Bob Woodward Reveals Why He Concluded Trump Is The ‘Wrong Man For The Job’

In his first TV interview since the release of explosive revelations from his forthcoming book about President Donald Trump, journalist Bob Woodward said “overwhelming evidence” led him to reach his conclusion that Trump is the wrong man for the Oval Office.

The two-time Pulitzer Prize-winning reporter whose work played a major role in the 1974 resignation of President Richard Nixon sat down with “60 Minutes” correspondent Scott Pelley for an interview that aired Sunday night ahead of the official release of the book, titled “Rage.”

Pelley asked the Woodward about his final judgment:

PELLEY: It might disappoint some of your fans that you reach an editorial conclusion at the end of this book, something that reporters are not supposed to do.

WOODWARD: Yes. I say the president is the wrong man for the job.

PELLEY: But, you’re known as the reporter who doesn’t put his thumb on the scale. And yet, at the end of this book, you do just that.

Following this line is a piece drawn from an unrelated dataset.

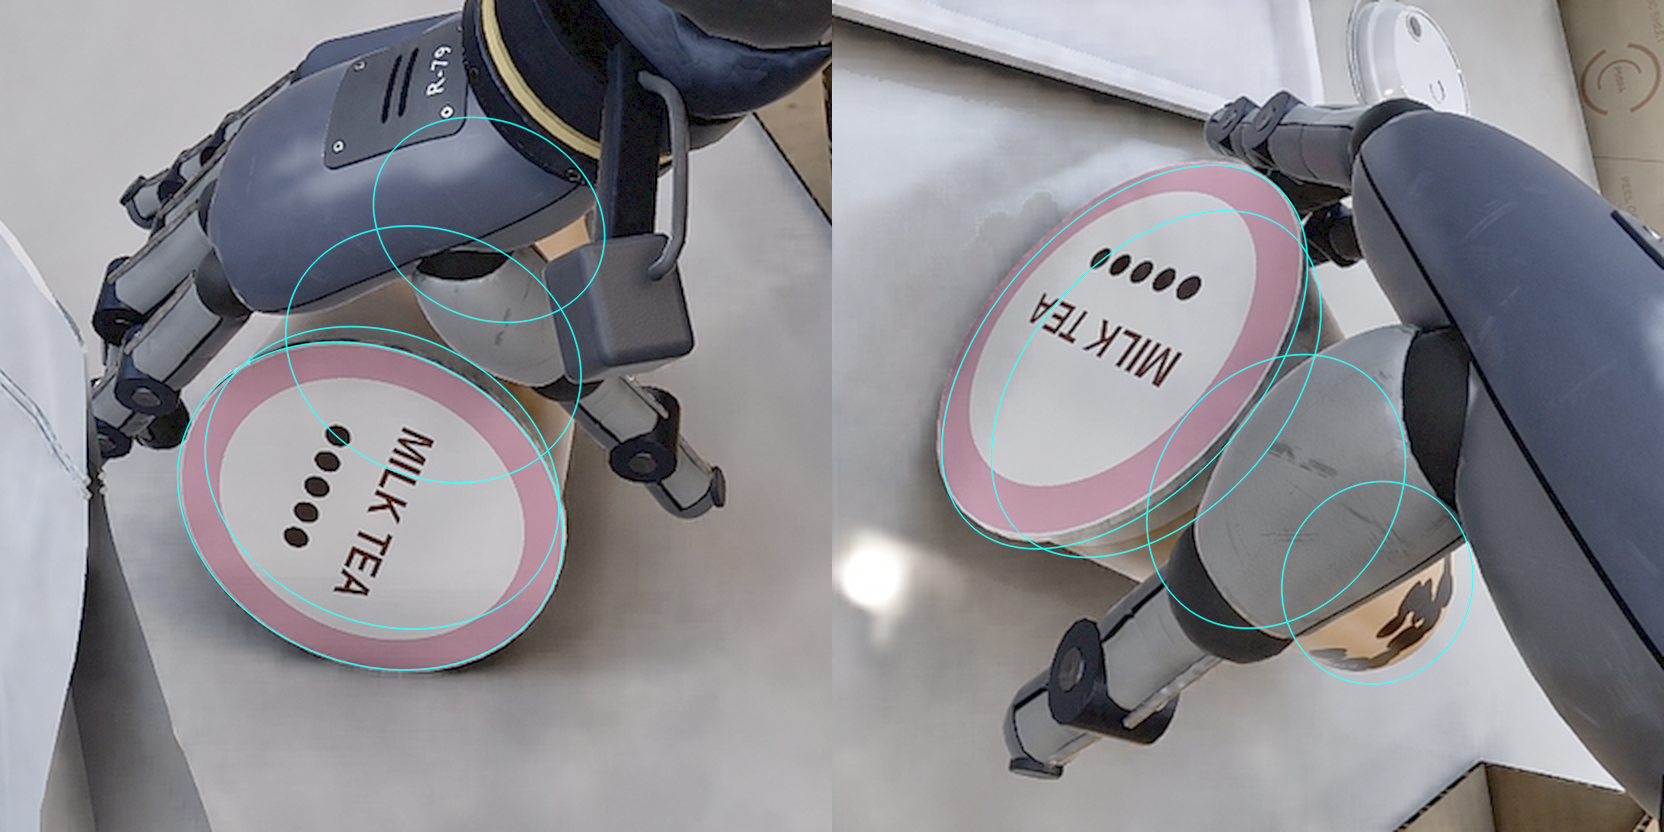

WOODWARD: It’s a conclusion based on evidence, overwhelming evidence, that he could not rise to the occasion with the virus and tell the truth. And one of the things that President Trump told me, “In the presidency, there’s always dynamite behind the door.” The real dynamite is President Trump. He is the dynamite.

Copies of the book and recordings of some of the 18 interviews Woodward conducted with the president were obtained by several news organizations last week. The tapes made clear that for weeks, Trump that was not candid with the public about the danger posed by the coronavirus pandemic that as of Sunday has killed more than 194,000 people in the U.S.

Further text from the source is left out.